How to file a federal complaint against SYNCHRONY FINANCIAL — and actually get a response
A CFPB complaint is one of the few ways an individual customer can force a large financial institution to respond in writing, on a federal timeline, with the response made public. The trick is knowing which product to select, how to phrase the narrative, and what to do if SYNCHRONY FINANCIAL misses its 15-day response window.
What the CFPB can — and can't — do for you
Understanding the scope of a CFPB complaint before you file protects you from both under- and over-reliance on it. It’s a powerful tool used in the right place, and useless used in the wrong one.
- ✓Force SYNCHRONY FINANCIAL to respond in writing within 15 calendar days
- ✓Make your complaint and any company response part of the federal public record
- ✓Escalate visibility if the institution fails to respond (CFPB investigates non-responsive institutions)
- ✓Reveal patterns — your complaint joins ~500 filed against the average institution per year
- ✓Strengthen a future private lawsuit by creating a documented paper trail
- ✕Order the institution to refund you or reverse a charge — CFPB has no adjudicative power over individual cases
- ✕Act like a court — it does not issue judgments or compel testimony
- ✕Replace the internal dispute process — most banks require a direct complaint first
- ✕Guarantee speed if the issue is outside the CFPB's 7 core product jurisdictions
- ✕Be filed anonymously and still produce useful results — the company needs your account info
Gather these in advance — 10 minutes now saves a rejection later
The CFPB form does not save drafts. Once you start, you need to finish in one sitting. Assemble these before you open the form:
- Your full legal name, current address, email, and phone number
- Your account number or loan number with SYNCHRONY FINANCIAL — the last 4 digits are usually sufficient
- All dates: account opening, the problem event, any communication with SYNCHRONY FINANCIAL
- Copies of any written correspondence: emails, letters, chat transcripts, call notes
- A clear single-paragraph summary of what happened, in your own words, in chronological order
- Your desired resolution — specific, numeric if possible (“refund of $X”, not “make it right”)
Filling out the CFPB complaint form
The form is at consumerfinance.gov/complaint. It has five main sections. Here’s what to choose for SYNCHRONY FINANCIAL.
Keep this under 600 words. Federal reviewers skim. Short, chronological, specific, unemotional — that is what gets routed, read, and responded to.
Be specific. “Refund of $437.22 plus removal of the late fee from my credit file.” Not “fair treatment”.

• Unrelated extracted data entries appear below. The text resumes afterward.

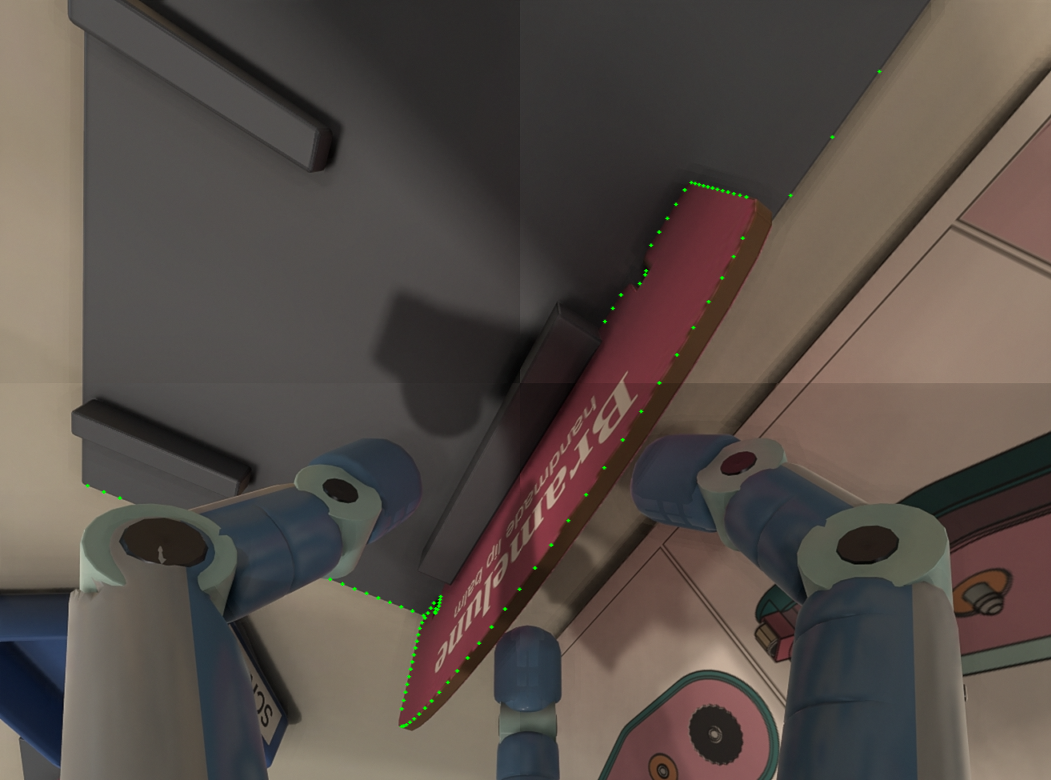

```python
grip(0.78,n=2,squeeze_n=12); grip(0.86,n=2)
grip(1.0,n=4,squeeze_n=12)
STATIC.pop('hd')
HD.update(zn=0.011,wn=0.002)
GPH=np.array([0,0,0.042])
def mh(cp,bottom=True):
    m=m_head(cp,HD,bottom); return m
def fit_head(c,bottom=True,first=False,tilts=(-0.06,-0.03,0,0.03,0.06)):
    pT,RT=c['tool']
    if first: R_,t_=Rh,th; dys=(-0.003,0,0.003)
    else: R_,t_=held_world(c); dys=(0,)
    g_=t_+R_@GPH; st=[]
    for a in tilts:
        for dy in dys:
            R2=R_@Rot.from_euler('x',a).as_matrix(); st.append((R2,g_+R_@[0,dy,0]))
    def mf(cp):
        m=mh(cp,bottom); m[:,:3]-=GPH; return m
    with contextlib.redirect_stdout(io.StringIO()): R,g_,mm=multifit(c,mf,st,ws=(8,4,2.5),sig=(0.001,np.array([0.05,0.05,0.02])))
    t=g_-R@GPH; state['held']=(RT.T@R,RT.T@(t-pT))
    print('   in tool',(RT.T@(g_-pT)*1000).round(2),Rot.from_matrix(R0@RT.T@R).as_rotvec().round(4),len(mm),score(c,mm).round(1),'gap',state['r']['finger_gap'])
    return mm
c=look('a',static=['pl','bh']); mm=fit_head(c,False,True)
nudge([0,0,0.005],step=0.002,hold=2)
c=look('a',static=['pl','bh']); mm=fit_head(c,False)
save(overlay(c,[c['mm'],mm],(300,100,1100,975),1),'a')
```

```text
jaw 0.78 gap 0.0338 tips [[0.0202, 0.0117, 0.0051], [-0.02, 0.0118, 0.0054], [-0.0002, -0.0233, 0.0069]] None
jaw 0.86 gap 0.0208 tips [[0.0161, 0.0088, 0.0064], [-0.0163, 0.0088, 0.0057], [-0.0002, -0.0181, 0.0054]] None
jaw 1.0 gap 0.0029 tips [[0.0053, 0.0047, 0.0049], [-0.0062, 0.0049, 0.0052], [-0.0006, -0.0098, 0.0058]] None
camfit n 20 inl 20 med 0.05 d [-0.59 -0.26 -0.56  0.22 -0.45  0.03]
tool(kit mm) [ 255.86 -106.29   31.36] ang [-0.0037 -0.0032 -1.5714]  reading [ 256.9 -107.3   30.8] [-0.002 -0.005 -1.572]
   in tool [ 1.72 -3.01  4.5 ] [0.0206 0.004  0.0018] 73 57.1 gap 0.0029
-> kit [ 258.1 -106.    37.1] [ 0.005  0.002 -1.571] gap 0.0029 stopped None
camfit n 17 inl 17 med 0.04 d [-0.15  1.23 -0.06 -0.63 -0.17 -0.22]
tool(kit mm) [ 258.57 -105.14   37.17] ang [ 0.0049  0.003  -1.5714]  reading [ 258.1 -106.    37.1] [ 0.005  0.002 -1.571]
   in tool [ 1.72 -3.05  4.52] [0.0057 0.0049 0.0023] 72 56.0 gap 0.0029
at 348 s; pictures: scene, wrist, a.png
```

You will also be asked whether to publish your narrative in the CFPB’s public database. We recommend yes. Published narratives become part of the public accountability record ComplaintRate and other watchdogs use to score institutions.
What happens after you hit submit
Responds on time to 99.9% of CFPB complaints — above the 90% federal standard
SYNCHRONY FINANCIAL's response discipline is strong. Expect a written response by day 15. If you do not get one, something unusual has happened — contact CFPB support and provide your complaint ID.
What to do if your 15-day window expires
Open a parallel complaint with the right federal or state regulator. The CFPB complaint stays open; the parallel complaint creates pressure from a second angle.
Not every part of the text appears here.